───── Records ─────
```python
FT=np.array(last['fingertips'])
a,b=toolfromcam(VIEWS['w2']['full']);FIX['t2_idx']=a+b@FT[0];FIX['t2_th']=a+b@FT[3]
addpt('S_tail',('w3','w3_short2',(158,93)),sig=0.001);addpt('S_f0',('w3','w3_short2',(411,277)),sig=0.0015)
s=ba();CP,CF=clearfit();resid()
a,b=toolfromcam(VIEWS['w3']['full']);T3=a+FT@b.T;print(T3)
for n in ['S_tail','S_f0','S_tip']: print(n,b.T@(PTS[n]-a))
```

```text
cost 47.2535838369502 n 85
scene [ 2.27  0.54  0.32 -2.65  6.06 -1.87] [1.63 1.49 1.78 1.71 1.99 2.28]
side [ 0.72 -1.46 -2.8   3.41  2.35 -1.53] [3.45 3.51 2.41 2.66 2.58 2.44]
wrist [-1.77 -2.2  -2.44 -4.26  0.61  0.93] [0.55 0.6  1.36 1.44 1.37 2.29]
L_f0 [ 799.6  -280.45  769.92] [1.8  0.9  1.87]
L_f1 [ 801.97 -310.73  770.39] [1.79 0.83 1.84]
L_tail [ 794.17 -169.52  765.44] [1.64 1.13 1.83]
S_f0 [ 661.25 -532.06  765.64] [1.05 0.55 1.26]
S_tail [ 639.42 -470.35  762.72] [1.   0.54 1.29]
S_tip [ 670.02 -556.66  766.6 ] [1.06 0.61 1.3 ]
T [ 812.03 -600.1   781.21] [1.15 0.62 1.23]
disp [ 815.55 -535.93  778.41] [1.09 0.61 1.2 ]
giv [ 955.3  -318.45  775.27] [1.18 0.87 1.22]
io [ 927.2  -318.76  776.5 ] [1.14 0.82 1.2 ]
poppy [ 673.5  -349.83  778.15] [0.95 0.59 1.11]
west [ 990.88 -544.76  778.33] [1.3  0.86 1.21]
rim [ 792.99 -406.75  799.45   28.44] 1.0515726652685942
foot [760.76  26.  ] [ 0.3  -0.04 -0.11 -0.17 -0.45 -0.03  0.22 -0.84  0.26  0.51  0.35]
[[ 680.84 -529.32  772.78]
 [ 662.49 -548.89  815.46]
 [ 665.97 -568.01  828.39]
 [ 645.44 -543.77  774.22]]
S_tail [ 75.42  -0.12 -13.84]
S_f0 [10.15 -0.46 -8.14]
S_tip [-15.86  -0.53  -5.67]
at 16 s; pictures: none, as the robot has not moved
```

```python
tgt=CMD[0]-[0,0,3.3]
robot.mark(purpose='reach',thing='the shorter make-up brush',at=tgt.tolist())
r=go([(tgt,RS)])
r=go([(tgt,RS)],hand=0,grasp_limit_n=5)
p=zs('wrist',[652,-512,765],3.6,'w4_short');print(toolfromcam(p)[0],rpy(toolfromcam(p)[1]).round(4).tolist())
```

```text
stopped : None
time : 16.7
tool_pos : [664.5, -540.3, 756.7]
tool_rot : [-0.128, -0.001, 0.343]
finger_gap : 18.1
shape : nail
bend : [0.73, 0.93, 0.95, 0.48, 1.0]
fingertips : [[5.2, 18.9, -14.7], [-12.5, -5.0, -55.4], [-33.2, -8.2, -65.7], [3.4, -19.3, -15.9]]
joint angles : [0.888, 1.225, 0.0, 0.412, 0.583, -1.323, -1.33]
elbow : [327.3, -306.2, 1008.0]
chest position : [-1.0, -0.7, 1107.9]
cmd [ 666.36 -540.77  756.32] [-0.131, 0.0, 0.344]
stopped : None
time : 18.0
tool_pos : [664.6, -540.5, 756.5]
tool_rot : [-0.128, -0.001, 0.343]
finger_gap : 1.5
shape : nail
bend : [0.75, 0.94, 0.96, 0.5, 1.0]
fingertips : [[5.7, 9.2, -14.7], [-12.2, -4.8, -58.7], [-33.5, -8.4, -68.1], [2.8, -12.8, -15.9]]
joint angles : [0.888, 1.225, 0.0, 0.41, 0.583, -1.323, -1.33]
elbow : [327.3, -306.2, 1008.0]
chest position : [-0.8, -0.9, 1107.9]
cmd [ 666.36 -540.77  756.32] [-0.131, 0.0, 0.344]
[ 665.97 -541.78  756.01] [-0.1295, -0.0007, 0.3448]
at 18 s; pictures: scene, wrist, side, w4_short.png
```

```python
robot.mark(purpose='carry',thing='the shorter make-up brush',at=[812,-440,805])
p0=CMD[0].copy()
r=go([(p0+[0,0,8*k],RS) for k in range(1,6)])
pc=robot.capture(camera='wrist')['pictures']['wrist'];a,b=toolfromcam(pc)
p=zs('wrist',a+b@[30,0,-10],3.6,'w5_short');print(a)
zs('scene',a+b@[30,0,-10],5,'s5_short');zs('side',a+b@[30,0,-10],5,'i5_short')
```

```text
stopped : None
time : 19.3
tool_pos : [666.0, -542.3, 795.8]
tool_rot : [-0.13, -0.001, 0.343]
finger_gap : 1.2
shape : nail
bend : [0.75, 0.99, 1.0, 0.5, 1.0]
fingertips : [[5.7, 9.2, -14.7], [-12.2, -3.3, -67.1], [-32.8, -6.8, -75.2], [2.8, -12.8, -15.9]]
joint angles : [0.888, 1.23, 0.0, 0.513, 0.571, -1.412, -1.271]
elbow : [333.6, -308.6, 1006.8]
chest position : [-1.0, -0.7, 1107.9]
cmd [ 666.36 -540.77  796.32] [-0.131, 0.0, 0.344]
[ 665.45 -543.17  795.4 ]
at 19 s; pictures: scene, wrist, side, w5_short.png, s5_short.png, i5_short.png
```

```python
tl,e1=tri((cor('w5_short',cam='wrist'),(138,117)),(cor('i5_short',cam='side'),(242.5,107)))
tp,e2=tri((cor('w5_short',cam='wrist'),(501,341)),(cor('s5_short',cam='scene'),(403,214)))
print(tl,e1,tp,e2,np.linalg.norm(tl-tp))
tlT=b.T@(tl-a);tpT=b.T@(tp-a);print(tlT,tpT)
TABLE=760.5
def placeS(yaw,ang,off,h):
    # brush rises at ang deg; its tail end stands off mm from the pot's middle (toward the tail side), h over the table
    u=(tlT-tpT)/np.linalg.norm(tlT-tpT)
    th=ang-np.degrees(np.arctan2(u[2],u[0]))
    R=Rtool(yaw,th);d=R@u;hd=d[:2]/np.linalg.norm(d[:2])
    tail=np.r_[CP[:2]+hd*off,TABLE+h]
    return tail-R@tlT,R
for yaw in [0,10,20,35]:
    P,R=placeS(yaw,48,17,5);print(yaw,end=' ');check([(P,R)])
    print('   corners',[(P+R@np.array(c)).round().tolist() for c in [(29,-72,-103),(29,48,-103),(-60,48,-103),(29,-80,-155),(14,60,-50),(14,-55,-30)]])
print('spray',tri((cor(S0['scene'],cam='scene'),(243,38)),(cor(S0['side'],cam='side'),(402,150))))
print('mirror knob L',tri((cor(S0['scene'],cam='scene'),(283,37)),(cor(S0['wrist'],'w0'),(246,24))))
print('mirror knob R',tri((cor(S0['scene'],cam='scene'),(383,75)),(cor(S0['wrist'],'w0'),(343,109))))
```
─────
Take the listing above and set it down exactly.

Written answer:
```python
FT=np.array(last['fingertips'])
a,b=toolfromcam(VIEWS['w2']['full']);FIX['t2_idx']=a+b@FT[0];FIX['t2_th']=a+b@FT[3]
addpt('S_tail',('w3','w3_short2',(158,93)),sig=0.001);addpt('S_f0',('w3','w3_short2',(411,277)),sig=0.0015)
s=ba();CP,CF=clearfit();resid()
a,b=toolfromcam(VIEWS['w3']['full']);T3=a+FT@b.T;print(T3)
for n in ['S_tail','S_f0','S_tip']: print(n,b.T@(PTS[n]-a))
```

```text
cost 47.2535838369502 n 85
scene [ 2.27  0.54  0.32 -2.65  6.06 -1.87] [1.63 1.49 1.78 1.71 1.99 2.28]
side [ 0.72 -1.46 -2.8   3.41  2.35 -1.53] [3.45 3.51 2.41 2.66 2.58 2.44]
wrist [-1.77 -2.2  -2.44 -4.26  0.61  0.93] [0.55 0.6  1.36 1.44 1.37 2.29]
L_f0 [ 799.6  -280.45  769.92] [1.8  0.9  1.87]
L_f1 [ 801.97 -310.73  770.39] [1.79 0.83 1.84]
L_tail [ 794.17 -169.52  765.44] [1.64 1.13 1.83]
S_f0 [ 661.25 -532.06  765.64] [1.05 0.55 1.26]
S_tail [ 639.42 -470.35  762.72] [1.   0.54 1.29]
S_tip [ 670.02 -556.66  766.6 ] [1.06 0.61 1.3 ]
T [ 812.03 -600.1   781.21] [1.15 0.62 1.23]
disp [ 815.55 -535.93  778.41] [1.09 0.61 1.2 ]
giv [ 955.3  -318.45  775.27] [1.18 0.87 1.22]
io [ 927.2  -318.76  776.5 ] [1.14 0.82 1.2 ]
poppy [ 673.5  -349.83  778.15] [0.95 0.59 1.11]
west [ 990.88 -544.76  778.33] [1.3  0.86 1.21]
rim [ 792.99 -406.75  799.45   28.44] 1.0515726652685942
foot [760.76  26.  ] [ 0.3  -0.04 -0.11 -0.17 -0.45 -0.03  0.22 -0.84  0.26  0.51  0.35]
[[ 680.84 -529.32  772.78]
 [ 662.49 -548.89  815.46]
 [ 665.97 -568.01  828.39]
 [ 645.44 -543.77  774.22]]
S_tail [ 75.42  -0.12 -13.84]
S_f0 [10.15 -0.46 -8.14]
S_tip [-15.86  -0.53  -5.67]
at 16 s; pictures: none, as the robot has not moved
```

```python
tgt=CMD[0]-[0,0,3.3]
robot.mark(purpose='reach',thing='the shorter make-up brush',at=tgt.tolist())
r=go([(tgt,RS)])
r=go([(tgt,RS)],hand=0,grasp_limit_n=5)
p=zs('wrist',[652,-512,765],3.6,'w4_short');print(toolfromcam(p)[0],rpy(toolfromcam(p)[1]).round(4).tolist())
```

```text
stopped : None
time : 16.7
tool_pos : [664.5, -540.3, 756.7]
tool_rot : [-0.128, -0.001, 0.343]
finger_gap : 18.1
shape : nail
bend : [0.73, 0.93, 0.95, 0.48, 1.0]
fingertips : [[5.2, 18.9, -14.7], [-12.5, -5.0, -55.4], [-33.2, -8.2, -65.7], [3.4, -19.3, -15.9]]
joint angles : [0.888, 1.225, 0.0, 0.412, 0.583, -1.323, -1.33]
elbow : [327.3, -306.2, 1008.0]
chest position : [-1.0, -0.7, 1107.9]
cmd [ 666.36 -540.77  756.32] [-0.131, 0.0, 0.344]
stopped : None
time : 18.0
tool_pos : [664.6, -540.5, 756.5]
tool_rot : [-0.128, -0.001, 0.343]
finger_gap : 1.5
shape : nail
bend : [0.75, 0.94, 0.96, 0.5, 1.0]
fingertips : [[5.7, 9.2, -14.7], [-12.2, -4.8, -58.7], [-33.5, -8.4, -68.1], [2.8, -12.8, -15.9]]
joint angles : [0.888, 1.225, 0.0, 0.41, 0.583, -1.323, -1.33]
elbow : [327.3, -306.2, 1008.0]
chest position : [-0.8, -0.9, 1107.9]
cmd [ 666.36 -540.77  756.32] [-0.131, 0.0, 0.344]
[ 665.97 -541.78  756.01] [-0.1295, -0.0007, 0.3448]
at 18 s; pictures: scene, wrist, side, w4_short.png
```

```python
robot.mark(purpose='carry',thing='the shorter make-up brush',at=[812,-440,805])
p0=CMD[0].copy()
r=go([(p0+[0,0,8*k],RS) for k in range(1,6)])
pc=robot.capture(camera='wrist')['pictures']['wrist'];a,b=toolfromcam(pc)
p=zs('wrist',a+b@[30,0,-10],3.6,'w5_short');print(a)
zs('scene',a+b@[30,0,-10],5,'s5_short');zs('side',a+b@[30,0,-10],5,'i5_short')
```

```text
stopped : None
time : 19.3
tool_pos : [666.0, -542.3, 795.8]
tool_rot : [-0.13, -0.001, 0.343]
finger_gap : 1.2
shape : nail
bend : [0.75, 0.99, 1.0, 0.5, 1.0]
fingertips : [[5.7, 9.2, -14.7], [-12.2, -3.3, -67.1], [-32.8, -6.8, -75.2], [2.8, -12.8, -15.9]]
joint angles : [0.888, 1.23, 0.0, 0.513, 0.571, -1.412, -1.271]
elbow : [333.6, -308.6, 1006.8]
chest position : [-1.0, -0.7, 1107.9]
cmd [ 666.36 -540.77  796.32] [-0.131, 0.0, 0.344]
[ 665.45 -543.17  795.4 ]
at 19 s; pictures: scene, wrist, side, w5_short.png, s5_short.png, i5_short.png
```

```python
tl,e1=tri((cor('w5_short',cam='wrist'),(138,117)),(cor('i5_short',cam='side'),(242.5,107)))
tp,e2=tri((cor('w5_short',cam='wrist'),(501,341)),(cor('s5_short',cam='scene'),(403,214)))
print(tl,e1,tp,e2,np.linalg.norm(tl-tp))
tlT=b.T@(tl-a);tpT=b.T@(tp-a);print(tlT,tpT)
TABLE=760.5
def placeS(yaw,ang,off,h):
    # brush rises at ang deg; its tail end stands off mm from the pot's middle (toward the tail side), h over the table
    u=(tlT-tpT)/np.linalg.norm(tlT-tpT)
    th=ang-np.degrees(np.arctan2(u[2],u[0]))
    R=Rtool(yaw,th);d=R@u;hd=d[:2]/np.linalg.norm(d[:2])
    tail=np.r_[CP[:2]+hd*off,TABLE+h]
    return tail-R@tlT,R
for yaw in [0,10,20,35]:
    P,R=placeS(yaw,48,17,5);print(yaw,end=' ');check([(P,R)])
    print('   corners',[(P+R@np.array(c)).round().tolist() for c in [(29,-72,-103),(29,48,-103),(-60,48,-103),(29,-80,-155),(14,60,-50),(14,-55,-30)]])
print('spray',tri((cor(S0['scene'],cam='scene'),(243,38)),(cor(S0['side'],cam='side'),(402,150))))
print('mirror knob L',tri((cor(S0['scene'],cam='scene'),(283,37)),(cor(S0['wrist'],'w0'),(246,24))))
print('mirror knob R',tri((cor(S0['scene'],cam='scene'),(383,75)),(cor(S0['wrist'],'w0'),(343,109))))
```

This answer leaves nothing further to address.